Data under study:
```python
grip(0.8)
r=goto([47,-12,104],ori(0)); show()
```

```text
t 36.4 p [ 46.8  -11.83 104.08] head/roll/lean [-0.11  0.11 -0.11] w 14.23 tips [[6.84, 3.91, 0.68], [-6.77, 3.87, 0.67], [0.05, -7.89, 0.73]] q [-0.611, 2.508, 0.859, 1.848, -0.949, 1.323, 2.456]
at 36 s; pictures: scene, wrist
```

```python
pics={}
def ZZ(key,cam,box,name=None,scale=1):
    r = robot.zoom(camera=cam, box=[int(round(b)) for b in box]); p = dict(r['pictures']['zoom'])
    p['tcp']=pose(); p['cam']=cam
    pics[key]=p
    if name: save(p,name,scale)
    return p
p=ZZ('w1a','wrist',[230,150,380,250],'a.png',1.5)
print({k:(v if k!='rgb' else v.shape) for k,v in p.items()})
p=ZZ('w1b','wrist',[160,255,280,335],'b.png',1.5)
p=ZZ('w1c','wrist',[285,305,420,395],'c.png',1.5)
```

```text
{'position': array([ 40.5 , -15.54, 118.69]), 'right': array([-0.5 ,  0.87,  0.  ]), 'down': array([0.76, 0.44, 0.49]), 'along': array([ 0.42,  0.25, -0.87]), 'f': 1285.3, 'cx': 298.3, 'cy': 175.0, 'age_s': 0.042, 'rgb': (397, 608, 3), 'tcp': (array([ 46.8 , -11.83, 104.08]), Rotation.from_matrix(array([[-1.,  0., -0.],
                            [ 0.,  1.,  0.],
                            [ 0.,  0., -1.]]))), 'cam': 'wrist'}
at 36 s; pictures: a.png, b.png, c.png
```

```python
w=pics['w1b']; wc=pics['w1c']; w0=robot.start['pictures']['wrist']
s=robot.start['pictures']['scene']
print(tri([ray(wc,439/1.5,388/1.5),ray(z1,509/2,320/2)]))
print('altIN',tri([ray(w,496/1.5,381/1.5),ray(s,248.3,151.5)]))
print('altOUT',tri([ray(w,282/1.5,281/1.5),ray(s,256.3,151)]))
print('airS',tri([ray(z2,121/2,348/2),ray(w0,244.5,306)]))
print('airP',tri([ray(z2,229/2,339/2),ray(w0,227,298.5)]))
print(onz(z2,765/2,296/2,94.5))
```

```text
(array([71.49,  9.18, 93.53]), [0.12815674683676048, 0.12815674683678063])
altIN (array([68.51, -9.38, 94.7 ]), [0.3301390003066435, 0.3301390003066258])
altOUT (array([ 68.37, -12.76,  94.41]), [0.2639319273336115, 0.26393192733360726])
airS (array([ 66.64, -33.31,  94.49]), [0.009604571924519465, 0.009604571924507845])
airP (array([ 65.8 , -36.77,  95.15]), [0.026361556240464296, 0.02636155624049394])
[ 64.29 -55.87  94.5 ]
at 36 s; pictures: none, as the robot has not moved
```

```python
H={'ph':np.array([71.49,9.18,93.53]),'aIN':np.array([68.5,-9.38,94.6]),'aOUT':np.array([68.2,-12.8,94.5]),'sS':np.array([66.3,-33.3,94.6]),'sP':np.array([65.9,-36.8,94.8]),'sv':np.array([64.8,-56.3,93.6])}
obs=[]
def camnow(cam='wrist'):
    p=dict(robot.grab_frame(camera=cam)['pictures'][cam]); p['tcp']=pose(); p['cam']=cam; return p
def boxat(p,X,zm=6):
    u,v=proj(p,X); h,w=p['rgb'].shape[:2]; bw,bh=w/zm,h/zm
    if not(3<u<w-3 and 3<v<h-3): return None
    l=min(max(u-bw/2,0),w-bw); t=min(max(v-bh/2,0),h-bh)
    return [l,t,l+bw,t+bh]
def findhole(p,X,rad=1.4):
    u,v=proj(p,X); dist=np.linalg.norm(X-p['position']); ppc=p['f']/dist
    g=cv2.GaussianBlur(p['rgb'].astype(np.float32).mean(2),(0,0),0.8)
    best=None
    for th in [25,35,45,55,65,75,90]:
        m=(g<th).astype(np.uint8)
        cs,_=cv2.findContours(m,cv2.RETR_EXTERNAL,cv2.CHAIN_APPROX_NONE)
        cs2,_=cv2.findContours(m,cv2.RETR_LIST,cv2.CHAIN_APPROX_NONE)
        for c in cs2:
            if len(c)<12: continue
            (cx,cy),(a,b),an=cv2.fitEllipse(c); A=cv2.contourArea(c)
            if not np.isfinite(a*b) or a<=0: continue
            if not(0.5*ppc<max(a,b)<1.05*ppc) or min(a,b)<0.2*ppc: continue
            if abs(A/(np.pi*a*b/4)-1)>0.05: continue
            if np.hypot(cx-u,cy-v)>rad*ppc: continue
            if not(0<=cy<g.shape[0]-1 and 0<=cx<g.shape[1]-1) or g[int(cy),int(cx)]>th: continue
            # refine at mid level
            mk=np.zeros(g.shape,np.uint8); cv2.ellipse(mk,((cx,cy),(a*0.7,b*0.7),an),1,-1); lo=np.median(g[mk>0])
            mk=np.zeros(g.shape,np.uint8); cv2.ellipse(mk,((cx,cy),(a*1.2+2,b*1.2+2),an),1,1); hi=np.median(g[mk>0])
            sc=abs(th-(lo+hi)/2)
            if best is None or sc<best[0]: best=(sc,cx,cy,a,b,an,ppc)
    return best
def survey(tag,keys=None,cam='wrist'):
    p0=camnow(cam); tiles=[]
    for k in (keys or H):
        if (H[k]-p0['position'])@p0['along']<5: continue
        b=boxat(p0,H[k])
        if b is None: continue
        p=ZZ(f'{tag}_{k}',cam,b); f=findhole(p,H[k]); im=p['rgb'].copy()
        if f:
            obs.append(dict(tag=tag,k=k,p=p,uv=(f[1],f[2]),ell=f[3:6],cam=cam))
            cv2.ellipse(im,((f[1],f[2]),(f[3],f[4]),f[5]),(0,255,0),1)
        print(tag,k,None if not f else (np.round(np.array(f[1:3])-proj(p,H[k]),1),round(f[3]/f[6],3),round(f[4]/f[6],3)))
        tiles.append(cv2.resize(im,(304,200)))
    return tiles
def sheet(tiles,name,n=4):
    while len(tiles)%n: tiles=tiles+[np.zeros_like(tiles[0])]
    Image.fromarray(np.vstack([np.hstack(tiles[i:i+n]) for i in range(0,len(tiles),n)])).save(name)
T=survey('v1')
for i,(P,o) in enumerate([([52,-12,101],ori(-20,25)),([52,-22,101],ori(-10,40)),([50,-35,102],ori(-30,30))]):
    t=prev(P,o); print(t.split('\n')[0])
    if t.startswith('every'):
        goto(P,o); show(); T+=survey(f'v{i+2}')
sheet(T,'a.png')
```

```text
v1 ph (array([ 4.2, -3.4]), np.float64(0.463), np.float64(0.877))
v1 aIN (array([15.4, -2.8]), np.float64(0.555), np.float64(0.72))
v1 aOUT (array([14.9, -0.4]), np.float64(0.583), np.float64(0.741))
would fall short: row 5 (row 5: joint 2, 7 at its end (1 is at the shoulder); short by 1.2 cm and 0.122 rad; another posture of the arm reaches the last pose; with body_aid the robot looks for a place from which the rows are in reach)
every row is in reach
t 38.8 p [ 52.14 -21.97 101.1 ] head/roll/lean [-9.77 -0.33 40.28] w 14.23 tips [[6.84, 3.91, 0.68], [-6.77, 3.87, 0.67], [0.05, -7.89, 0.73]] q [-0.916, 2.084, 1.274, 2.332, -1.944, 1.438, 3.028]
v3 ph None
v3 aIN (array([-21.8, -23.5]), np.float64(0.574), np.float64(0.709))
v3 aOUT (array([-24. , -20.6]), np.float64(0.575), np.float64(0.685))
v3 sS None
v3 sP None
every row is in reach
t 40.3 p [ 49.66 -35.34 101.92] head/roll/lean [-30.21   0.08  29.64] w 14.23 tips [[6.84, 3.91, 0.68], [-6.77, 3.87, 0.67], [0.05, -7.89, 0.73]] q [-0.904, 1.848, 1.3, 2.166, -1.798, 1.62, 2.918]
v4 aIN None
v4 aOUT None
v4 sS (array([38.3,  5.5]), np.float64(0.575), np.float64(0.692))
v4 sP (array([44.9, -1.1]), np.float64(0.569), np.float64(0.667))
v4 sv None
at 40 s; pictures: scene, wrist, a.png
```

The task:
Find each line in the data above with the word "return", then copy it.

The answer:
    return p
    p=dict(robot.grab_frame(camera=cam)['pictures'][cam]); p['tcp']=pose(); p['cam']=cam; return p
    if not(3<u<w-3 and 3<v<h-3): return None
    return [l,t,l+bw,t+bh]
    return best
    return tiles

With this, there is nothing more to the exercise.